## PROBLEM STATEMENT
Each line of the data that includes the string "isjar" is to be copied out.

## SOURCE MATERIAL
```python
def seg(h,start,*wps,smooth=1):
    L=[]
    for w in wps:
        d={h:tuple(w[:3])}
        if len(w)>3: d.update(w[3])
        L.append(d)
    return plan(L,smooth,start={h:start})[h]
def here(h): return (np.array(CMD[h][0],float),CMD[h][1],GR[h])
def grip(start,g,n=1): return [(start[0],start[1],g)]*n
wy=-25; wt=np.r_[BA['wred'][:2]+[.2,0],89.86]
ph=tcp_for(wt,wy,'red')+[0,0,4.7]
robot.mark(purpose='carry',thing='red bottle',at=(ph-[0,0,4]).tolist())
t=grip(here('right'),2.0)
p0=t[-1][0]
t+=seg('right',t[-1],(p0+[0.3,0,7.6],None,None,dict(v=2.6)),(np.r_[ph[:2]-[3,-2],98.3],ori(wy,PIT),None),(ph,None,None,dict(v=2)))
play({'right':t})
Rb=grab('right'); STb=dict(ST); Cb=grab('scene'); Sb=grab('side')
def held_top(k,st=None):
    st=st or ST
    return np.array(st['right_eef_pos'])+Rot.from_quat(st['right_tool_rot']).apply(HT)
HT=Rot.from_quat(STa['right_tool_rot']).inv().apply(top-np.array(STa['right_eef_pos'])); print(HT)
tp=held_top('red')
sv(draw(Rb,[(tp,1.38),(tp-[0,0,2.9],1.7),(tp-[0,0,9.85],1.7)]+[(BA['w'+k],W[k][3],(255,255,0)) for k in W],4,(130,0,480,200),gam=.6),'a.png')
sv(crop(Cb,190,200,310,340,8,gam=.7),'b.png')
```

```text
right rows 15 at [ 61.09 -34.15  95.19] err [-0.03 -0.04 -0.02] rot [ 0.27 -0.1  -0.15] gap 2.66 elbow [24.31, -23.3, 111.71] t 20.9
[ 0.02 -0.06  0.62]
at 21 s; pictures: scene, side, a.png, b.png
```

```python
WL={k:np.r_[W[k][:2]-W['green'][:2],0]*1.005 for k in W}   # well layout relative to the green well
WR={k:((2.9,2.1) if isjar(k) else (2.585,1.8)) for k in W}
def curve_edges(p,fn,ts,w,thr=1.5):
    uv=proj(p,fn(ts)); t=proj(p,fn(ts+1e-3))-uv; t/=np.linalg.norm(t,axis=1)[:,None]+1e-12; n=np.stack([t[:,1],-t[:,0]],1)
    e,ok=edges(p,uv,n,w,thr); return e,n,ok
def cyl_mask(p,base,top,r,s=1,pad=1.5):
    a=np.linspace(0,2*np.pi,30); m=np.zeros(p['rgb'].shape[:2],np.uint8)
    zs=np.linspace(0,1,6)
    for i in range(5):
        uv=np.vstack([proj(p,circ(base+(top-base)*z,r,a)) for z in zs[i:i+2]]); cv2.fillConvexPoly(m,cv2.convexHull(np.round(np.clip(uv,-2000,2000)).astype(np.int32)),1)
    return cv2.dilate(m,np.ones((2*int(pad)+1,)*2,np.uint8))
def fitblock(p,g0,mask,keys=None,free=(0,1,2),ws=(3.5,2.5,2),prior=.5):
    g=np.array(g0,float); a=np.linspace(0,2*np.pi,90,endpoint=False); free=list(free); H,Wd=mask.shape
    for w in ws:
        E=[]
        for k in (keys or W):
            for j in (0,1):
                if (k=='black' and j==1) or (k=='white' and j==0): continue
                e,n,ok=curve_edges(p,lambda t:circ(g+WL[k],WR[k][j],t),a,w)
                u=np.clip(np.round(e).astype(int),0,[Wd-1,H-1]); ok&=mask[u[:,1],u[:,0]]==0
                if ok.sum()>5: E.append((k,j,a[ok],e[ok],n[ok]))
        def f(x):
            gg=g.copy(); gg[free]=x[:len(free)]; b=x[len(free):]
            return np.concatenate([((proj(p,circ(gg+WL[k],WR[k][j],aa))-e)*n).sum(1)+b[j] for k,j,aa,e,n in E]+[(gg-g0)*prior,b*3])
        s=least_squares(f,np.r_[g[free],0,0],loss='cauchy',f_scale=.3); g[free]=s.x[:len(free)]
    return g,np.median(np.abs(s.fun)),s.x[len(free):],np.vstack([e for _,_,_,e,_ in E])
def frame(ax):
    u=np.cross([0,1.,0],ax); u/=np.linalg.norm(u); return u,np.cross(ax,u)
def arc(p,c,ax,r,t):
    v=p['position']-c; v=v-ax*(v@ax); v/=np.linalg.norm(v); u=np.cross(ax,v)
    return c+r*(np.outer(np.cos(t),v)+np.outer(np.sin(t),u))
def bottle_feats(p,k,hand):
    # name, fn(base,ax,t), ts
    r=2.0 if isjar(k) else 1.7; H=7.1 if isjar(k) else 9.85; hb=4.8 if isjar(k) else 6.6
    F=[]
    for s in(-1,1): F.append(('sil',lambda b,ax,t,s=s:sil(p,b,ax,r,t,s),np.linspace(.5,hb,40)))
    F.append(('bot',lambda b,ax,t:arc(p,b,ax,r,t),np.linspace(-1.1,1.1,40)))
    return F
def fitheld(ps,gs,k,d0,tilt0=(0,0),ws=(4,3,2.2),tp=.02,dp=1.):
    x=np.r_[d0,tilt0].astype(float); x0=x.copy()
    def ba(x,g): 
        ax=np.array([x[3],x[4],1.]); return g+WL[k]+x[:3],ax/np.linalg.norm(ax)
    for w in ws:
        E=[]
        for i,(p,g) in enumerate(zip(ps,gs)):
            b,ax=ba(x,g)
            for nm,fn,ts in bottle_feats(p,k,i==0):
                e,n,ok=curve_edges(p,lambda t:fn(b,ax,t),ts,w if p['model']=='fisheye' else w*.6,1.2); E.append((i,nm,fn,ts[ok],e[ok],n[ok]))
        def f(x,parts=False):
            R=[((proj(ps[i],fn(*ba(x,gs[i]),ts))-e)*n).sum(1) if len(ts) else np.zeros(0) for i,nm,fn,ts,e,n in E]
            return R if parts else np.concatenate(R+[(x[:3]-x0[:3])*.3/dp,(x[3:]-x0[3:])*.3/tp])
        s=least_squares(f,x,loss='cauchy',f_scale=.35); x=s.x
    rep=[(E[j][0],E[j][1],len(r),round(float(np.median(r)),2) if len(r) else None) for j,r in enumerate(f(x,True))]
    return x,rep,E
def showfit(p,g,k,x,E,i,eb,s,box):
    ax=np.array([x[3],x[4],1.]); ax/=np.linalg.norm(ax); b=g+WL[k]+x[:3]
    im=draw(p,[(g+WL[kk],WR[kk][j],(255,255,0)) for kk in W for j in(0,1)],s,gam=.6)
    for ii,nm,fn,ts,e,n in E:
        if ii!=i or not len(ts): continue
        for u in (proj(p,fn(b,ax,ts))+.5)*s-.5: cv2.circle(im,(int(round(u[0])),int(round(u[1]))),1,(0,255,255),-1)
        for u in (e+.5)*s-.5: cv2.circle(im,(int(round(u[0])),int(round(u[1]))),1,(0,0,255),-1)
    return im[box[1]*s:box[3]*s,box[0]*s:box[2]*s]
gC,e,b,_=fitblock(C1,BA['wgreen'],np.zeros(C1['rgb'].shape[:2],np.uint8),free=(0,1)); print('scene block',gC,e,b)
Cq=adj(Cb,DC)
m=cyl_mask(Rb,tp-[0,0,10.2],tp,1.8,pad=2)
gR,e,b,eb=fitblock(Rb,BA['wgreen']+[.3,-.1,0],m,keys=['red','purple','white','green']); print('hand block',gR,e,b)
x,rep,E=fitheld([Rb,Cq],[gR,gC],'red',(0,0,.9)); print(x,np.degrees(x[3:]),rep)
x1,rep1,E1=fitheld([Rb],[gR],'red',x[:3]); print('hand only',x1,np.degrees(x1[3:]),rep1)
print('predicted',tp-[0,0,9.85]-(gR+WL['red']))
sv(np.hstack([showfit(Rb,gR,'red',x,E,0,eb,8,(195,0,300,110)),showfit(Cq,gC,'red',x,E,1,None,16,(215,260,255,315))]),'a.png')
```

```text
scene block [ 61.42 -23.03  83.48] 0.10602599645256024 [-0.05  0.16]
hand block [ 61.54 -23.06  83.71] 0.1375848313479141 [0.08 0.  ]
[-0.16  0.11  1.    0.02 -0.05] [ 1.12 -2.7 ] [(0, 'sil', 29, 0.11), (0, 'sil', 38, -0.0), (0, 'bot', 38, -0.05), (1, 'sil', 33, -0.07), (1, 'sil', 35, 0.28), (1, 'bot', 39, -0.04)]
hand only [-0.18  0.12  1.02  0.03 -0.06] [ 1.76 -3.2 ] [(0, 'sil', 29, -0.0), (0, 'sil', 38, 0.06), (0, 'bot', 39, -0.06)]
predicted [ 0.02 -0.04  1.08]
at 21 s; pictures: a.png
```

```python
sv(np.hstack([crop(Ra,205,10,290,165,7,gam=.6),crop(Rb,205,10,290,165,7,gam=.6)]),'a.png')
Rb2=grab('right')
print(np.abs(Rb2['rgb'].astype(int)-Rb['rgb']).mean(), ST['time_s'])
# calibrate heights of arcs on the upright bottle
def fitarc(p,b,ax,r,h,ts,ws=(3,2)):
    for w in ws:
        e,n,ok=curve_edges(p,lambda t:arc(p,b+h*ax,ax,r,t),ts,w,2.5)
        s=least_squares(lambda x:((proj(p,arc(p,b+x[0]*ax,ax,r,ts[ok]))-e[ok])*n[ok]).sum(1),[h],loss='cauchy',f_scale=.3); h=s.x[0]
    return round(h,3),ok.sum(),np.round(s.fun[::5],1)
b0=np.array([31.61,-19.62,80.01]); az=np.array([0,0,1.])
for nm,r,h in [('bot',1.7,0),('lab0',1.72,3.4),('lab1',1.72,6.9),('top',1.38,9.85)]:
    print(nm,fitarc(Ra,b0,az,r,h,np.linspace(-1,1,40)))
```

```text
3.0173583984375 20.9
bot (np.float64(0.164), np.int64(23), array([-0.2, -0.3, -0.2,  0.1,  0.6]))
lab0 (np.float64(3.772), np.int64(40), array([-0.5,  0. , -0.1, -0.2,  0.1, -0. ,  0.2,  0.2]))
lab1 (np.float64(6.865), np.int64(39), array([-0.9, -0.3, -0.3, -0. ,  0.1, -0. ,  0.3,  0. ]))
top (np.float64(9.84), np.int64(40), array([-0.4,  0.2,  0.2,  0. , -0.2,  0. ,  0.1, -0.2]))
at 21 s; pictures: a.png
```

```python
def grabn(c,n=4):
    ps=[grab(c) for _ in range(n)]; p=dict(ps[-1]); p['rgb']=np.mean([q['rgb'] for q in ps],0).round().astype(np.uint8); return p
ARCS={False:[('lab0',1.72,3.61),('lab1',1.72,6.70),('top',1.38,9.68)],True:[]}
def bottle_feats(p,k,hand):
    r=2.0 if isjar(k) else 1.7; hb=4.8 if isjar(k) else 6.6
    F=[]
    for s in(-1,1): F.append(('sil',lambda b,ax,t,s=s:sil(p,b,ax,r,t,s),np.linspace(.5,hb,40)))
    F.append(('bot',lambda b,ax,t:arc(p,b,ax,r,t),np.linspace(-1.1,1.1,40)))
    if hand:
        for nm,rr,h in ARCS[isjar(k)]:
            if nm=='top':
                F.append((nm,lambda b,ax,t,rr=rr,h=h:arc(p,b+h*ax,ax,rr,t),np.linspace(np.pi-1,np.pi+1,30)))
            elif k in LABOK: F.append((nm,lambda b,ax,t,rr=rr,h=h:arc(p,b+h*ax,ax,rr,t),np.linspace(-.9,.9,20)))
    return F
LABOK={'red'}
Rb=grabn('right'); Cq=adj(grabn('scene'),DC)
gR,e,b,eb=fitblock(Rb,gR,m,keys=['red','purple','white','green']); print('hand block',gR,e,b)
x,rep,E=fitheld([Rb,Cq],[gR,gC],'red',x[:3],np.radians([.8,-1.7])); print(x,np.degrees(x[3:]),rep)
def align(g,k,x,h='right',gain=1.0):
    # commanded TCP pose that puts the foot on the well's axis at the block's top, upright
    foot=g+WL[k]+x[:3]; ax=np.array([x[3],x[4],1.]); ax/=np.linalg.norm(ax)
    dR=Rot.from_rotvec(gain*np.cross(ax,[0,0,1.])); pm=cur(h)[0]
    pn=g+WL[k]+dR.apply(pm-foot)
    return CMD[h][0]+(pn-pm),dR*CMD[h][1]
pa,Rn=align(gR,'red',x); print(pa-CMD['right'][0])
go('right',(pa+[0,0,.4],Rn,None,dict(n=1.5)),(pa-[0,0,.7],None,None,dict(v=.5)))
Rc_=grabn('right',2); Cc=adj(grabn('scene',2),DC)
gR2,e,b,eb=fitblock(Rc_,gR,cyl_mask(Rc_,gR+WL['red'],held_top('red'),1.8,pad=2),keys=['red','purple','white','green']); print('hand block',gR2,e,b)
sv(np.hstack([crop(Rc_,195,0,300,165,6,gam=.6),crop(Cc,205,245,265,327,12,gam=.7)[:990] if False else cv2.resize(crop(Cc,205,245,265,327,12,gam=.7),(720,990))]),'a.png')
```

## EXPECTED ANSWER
WR={k:((2.9,2.1) if isjar(k) else (2.585,1.8)) for k in W}
    r=2.0 if isjar(k) else 1.7; H=7.1 if isjar(k) else 9.85; hb=4.8 if isjar(k) else 6.6
    r=2.0 if isjar(k) else 1.7; hb=4.8 if isjar(k) else 6.6
        for nm,rr,h in ARCS[isjar(k)]:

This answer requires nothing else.